The notorious South Bronx, with its weedy lots and raggedy buildings crouching low along desolate streets, radiates pretty much anything but joy. Stuck in the poorest congressional district in the country, nearly half of the residents live in poverty. But the funny thing about joy is, it can take root in the least likely places. It doesn't discriminate; doesn't need cash or lush surroundings to thrive. Come see: Joy is alive and well at the DreamYard Art Center in the tough upper reaches of New York City.
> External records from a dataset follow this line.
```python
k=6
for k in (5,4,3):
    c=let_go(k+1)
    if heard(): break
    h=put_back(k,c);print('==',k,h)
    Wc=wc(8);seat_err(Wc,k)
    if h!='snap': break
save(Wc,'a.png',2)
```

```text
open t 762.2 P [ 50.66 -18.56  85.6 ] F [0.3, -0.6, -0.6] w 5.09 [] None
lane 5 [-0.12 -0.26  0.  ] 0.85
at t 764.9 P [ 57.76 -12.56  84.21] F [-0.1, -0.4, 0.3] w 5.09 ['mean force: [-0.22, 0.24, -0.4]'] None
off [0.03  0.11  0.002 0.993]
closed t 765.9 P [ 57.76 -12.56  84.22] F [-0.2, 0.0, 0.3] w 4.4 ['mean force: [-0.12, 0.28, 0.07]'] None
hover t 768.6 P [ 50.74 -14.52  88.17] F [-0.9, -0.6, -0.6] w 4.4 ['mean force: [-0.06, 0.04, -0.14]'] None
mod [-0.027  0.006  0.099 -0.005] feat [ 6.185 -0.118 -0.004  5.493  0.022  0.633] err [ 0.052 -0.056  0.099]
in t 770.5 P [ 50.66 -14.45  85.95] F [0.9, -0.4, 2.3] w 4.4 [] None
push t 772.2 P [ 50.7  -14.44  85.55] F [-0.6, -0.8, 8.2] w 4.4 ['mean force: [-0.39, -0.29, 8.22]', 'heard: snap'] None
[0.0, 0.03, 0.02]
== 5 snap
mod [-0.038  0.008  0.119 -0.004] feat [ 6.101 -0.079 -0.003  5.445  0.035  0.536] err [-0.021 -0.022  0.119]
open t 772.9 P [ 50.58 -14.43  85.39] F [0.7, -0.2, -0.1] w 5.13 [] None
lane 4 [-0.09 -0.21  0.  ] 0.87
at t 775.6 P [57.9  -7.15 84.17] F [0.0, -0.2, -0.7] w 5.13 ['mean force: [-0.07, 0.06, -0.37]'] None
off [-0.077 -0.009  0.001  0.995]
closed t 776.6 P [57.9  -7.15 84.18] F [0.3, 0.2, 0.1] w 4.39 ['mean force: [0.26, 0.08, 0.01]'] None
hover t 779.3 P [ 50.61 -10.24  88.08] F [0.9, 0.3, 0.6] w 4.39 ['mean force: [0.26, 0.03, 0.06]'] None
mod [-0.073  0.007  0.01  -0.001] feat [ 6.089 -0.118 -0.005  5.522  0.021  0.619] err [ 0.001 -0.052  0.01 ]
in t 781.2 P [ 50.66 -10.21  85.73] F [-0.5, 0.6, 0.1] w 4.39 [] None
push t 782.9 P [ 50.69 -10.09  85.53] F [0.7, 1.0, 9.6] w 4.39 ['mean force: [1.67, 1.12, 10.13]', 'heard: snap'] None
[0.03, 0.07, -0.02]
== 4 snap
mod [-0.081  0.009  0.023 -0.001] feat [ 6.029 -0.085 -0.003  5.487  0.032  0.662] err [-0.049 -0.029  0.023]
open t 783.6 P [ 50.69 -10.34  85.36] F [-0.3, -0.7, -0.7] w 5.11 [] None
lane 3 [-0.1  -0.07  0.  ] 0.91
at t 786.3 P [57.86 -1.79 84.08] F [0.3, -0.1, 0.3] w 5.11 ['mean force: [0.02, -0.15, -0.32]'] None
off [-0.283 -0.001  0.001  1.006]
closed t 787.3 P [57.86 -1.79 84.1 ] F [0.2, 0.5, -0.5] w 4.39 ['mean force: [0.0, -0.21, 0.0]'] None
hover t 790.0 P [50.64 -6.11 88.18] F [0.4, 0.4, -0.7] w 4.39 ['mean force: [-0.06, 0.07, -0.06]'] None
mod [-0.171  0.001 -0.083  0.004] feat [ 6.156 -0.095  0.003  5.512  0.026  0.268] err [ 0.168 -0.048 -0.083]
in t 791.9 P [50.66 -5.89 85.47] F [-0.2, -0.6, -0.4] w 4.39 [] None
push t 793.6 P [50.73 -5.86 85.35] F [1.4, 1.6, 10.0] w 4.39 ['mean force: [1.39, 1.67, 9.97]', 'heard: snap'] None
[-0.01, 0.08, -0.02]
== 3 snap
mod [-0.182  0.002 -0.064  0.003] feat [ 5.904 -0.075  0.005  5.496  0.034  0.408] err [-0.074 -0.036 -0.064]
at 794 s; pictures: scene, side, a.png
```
During an era of brutal budget cuts, the largely grant-funded DreamYard Project
provides arts education by sending actors, dancers, painters, and poets into sorely underfunded Bronx public schools for year-long residencies. The art center
, which opened in 2009, takes the mission a step further by offering an after-school oasis of inspiration, feedback, and community. For local kids yearning to rhyme and write, it's a place where they can harness their inner demons and better angels through poetry workshops and regular open mikes that transform the timid into truth tellers.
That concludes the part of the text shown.